1«1 is 6. Because 4 is 100 and 6 is 110.

Clear a bit: unsigned char b &= ~(1 « n);

Toggle a bit: unsigned char c ^= (1 « n);

Test a bit: unsigned char e = d & (1 « n);

What is bit

The bit: either “1” or “0”, true/false, yes/no, and etc..

From Wikipedia: The bit is the most basic unit of information in computing and digital communications. The name is a portmanteau of binary digit..

A 32-bit computer system can access \(2^(32)\) different memory addresses, i.e 4 GB of RAM (and more). A 64-bit system can access \(2^(64)\) different memory addresses.

I first learned about bit-wise number system when I was a child. It is nothing but using binary instead of decimal

Binary vs decimal number system

When we represent numbers in decimal number system, we use powers of 10.

\[1 = 10^0\] \[10 = 10^1\] \[100 = 10^2\] \[1000 = 10^3\] \[16= 10^1+6*10^0\] \[214 = 2*10^2+10^1 +4*10^0\]

In the bit-wise or binary number system, we use powers of 2.

\[1 = 2^0 => 1\] \[16 = 2^4 => 10000\] \[20 = 16 + 4 = 2^4 +2^2 => 10100\]

print(bin(10))
# 0b1010
print(bin(10)[2:])
# 1010
bin(0xFF)
# '0b11111111'

int(bin(0xFF)[2:],2)
# 255

We can use any number system. Say it is 3. Then all numbers will be decomposed as powers of 3.

Bit-wise operations

and

a & b \(1\) only when both \(a\) and \(b\) are \(1\), otherwise \(0\).

|: can be used to set a certain bit to \(1\).

&: can be used to test if a certain bit is \(1\) or \(0\), and can be used to clear bits.

<<: shift to left, i.e. double, or 乘2. Example, if we want the lower (least significant) 4 bits of an integer, we AND it with \(15\) (binary \(1111\)) so:

\(201\) is \(1100 1001\)

After “and” with \(15\), all upper bits disappear, keeping only the lower 4 bits.

codeUsing And.py

print(bin(201))
print(bin(15))
print(bin(201&15))
# 0b11001001
# 0b1111
# 0b1001
print(201&15)
# 9

Similarly, if we want to clear the lower 4 bits of the integer 201, we can do the following:

int('0b11001001',2)
201
int('0b11000000',2)
192
bin(201&192)
'0b11000000'

or

a | b is always \(1\) except when both \(a\) and \(b\) are \(0\).
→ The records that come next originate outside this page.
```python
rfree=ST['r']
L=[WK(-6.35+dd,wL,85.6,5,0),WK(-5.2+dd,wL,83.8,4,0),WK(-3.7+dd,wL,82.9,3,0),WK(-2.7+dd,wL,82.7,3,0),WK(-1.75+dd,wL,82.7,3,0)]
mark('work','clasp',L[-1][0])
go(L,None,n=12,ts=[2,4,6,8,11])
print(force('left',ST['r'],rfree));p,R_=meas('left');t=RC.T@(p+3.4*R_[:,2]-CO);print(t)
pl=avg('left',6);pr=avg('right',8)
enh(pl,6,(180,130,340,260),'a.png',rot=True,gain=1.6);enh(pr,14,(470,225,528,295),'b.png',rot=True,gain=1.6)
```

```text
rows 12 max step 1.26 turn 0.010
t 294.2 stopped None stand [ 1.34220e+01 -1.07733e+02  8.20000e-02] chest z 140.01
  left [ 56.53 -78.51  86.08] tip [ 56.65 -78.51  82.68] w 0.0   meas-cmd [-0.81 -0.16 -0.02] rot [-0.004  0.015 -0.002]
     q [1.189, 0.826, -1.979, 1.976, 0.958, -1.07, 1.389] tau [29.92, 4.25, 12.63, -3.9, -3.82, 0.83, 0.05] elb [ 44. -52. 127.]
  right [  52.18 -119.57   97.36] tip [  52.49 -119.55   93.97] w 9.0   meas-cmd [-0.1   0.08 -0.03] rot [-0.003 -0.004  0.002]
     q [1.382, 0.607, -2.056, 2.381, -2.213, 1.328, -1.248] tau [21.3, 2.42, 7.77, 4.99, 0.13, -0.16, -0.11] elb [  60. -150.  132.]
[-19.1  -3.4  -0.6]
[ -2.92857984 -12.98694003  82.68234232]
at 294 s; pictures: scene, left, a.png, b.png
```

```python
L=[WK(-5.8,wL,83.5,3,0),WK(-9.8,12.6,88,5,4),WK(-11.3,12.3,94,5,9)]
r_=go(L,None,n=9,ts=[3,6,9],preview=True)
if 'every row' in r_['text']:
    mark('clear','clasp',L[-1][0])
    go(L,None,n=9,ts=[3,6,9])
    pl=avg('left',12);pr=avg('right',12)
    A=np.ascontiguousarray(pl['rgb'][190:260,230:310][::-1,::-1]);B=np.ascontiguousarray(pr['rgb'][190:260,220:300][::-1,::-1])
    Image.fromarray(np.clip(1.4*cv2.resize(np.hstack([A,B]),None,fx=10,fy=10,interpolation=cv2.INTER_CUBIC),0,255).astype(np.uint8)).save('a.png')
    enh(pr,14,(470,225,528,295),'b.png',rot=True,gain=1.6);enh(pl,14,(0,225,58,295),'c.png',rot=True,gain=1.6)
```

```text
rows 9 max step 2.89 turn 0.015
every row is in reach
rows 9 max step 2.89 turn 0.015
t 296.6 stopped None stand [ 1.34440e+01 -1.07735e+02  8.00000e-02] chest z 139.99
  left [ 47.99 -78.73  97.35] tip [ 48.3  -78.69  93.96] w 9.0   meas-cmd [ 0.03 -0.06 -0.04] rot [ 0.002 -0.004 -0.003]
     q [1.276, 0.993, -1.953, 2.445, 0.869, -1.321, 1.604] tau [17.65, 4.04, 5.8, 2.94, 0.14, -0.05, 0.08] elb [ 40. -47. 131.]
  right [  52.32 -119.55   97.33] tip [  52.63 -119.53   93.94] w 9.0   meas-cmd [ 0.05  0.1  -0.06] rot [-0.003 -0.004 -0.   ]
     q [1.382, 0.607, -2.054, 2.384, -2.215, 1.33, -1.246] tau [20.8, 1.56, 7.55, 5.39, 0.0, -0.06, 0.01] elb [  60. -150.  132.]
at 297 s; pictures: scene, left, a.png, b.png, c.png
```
| is used to set a certain bit to \(1\).

Counting from the lower and the first lower as 0, x | 2 is used to set bit 1 of x to 1.

def setbit0_1(x):
    print(bin(x|1))
setbit0_1(4)
# 0b101

x & 1 can be used to test if bit 0 of x is 1 or 0.

xor

a ^ b

^ stands for “bitwise exclusive or”. Do not confuse it with **.

It returns 1 only when \(a\) and \(b\) are different. Note that the inverse function of xor is itself.

not

~ a

Returns the complement of \(a\). If input is 0, then output is 1. It is the number you get by switching each 1 for a 0 and each 0 for a 1. This is the same as a - 1.

shifting

a « b a » b

x « 1 is doubling and x » 1 is halving.

print(-16>>1)
-8

a « b returns a with the bits shifted to the left by b places (and new bits on the right-hand-side are zeros).

In decimal system it is multiplying a by \(2^y\).

a » b returns a with the bits shifted to the right by b places. This is the same as a//2**b.

codebitwise operations.py

bin(10|2)[2:]
# 1010
bin(10) == bin(10|2)
# True

Examples

count bits

In the first example, we count the number of 1’s in a number. &1 removes all digits before the lowest one, and x & 1 is simply 0 or 1 depending on weather the last digit of a number is 1 or 0.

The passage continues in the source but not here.